Prefabricated Construction Growing in Popularity

According to a recent report published by Technavio (www.technavio.com), a global technology research and advisory firm, the global prefabricated construction market is expected to grow at a compound annual growth rate (CAGR) of between 6 and 7 percent until 2020. Technavio values the prefabricated construction market at about $79 million in 2015 and expects it to reach over $110 million by 2020.

Why is the technology gaining popularity? There are several reasons, most related to energy savings, both in the manufacturing of the units, as well as with the final products in place.

That is, according to the report, construction companies around the globe are focusing on minimizing their energy consumption levels. Many are seeking to achieve green building certifications, such as LEED (the U.S. Green Building Council's certification) and BREEAM (the U.K.-based Building Research Establishment Environmental Assessment Method).

Construction companies are finding that prefabricated construction not only helps to reduce waste of construction materials during building projects, but also can incorporate technologies that automatically lower the energy consumption in the buildings once they are in use.

One growing trend that is making prefabricated construction even more popular is the growth of "smart cities." A smart city is an urban development concept that integrates multiple information and communication technology solutions in a secure fashion to manage a city's assets, such as departmental information systems, schools, libraries, transportation systems, hospitals, power plants, water supply networks, waste management, law enforcement and other community services.

These days, advocates of smart cities are finding the energy efficiency benefits of prefabricated construction to be very appealing.
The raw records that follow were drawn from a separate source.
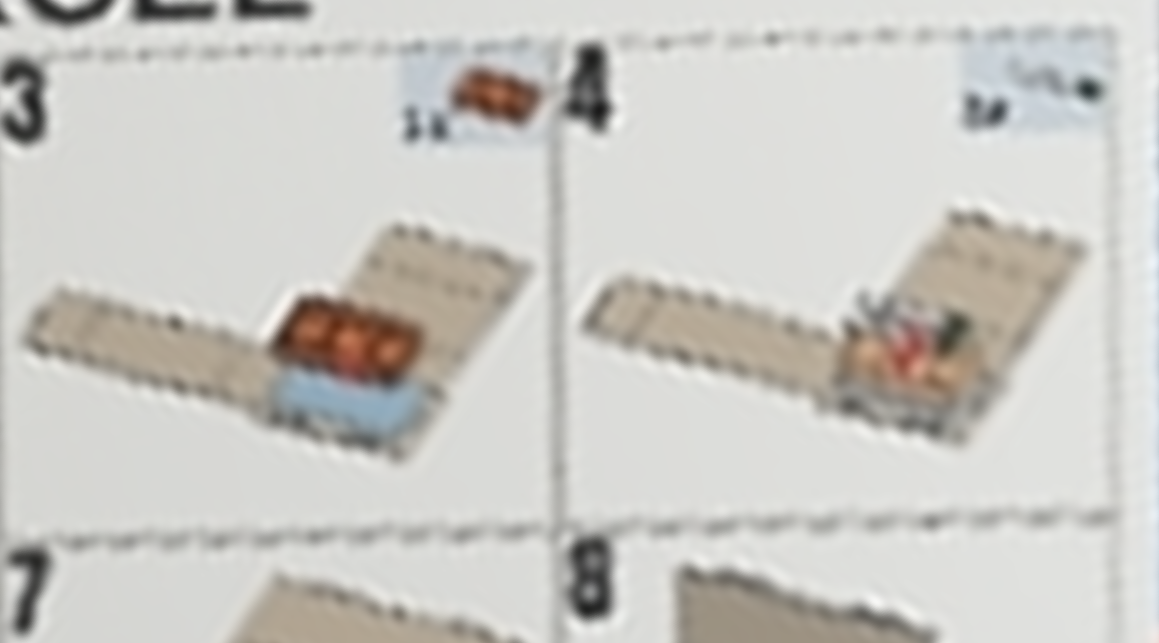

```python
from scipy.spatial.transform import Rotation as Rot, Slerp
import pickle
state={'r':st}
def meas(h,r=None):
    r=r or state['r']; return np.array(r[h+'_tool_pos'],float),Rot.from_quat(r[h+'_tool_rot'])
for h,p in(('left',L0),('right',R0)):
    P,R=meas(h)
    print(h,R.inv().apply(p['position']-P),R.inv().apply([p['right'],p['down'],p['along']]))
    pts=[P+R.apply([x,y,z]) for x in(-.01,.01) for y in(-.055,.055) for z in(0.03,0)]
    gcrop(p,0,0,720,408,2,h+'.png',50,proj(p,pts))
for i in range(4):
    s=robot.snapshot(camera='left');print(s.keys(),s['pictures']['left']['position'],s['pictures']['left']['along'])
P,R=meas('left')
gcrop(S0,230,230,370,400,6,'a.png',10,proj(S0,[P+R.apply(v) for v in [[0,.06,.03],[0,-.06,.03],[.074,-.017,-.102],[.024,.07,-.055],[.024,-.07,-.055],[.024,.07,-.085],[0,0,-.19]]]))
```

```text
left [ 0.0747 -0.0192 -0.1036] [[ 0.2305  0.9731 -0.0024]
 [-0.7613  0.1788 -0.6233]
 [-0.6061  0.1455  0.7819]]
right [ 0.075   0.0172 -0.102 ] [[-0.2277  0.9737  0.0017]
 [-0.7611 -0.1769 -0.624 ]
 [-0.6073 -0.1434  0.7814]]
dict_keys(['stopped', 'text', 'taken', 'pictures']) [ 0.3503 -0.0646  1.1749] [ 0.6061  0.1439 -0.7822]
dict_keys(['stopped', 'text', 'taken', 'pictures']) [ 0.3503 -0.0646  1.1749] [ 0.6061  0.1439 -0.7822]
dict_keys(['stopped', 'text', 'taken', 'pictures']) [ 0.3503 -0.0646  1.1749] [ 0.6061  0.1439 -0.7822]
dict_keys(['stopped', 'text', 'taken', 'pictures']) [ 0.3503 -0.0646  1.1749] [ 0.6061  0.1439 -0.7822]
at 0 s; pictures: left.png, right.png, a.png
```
"Smart cities are a pioneering concept that provide a sustainable and efficient environment within buildings," said Soumya Mutsuddi, a lead industry analyst for construction research at Technavio. "They have attained great popularity in developed as well as developing countries due to their ability to optimize energy-efficiency and improve security and facilities. Since prefabricated construction helps to achieve energy efficiency and waste management, these units are being widely used for the construction of smart cities across the globe."

Also spurring the growth of prefabricated construction is the industry's introduction of building information modeling (BIM), which is creating efficiencies in the manufacturing of the units.
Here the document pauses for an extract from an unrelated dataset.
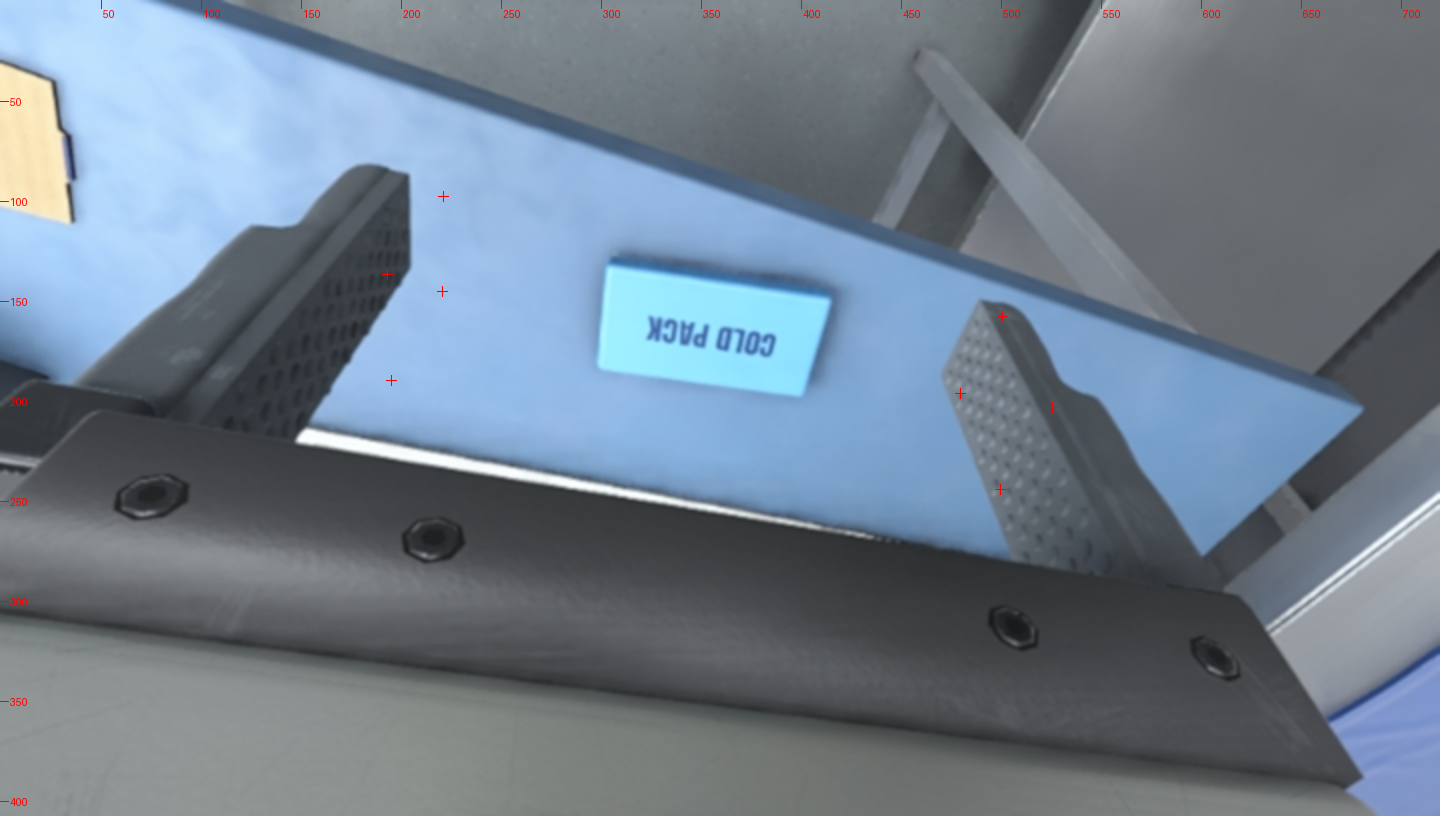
“The application of BIM in prefabricated construction is rapidly gaining popularity owing to its multiple benefits," said Navin Rejendra, lead analyst with Technavio's Heavy Industry segment. "The usage of BIM in construction activities helps to ease the design flow and provides data-centric information based on the design, specification and construction issues. Additionally, the ability of BIM to track time, errors, and the cost is expected to result in market growth during the forecast period."

According to the report, the growth of the prefabricated construction market in a region is directly proportional to the growth of the overall construction market in that region. To fulfill the demand for residential and commercial space in the U.S. market in particular, construction companies are developing many high-rises for residential and commercial segments. As of 2014, for example, New York City was estimated to have the highest number of high-rise buildings—almost 6,000. In 2015, nearly $100 billion (USD) was envisioned for the U.S. commercial sector alone.

Currently, according to the report, there are five major players in the prefabricated industry: ACS Group, Balfour Beatty, Bouygues Construction, Julius Berger and Komatsu House.

"However, there are a large number of small, domestic, country-specific vendors in the market as of 2015 that are also providing prefabricated building components," Mutsuddi said. "These vendors are offering affordable solutions to SMEs [small and medium-sized enterprises] and small construction companies and developers that engage mainly in small-scale residential development projects."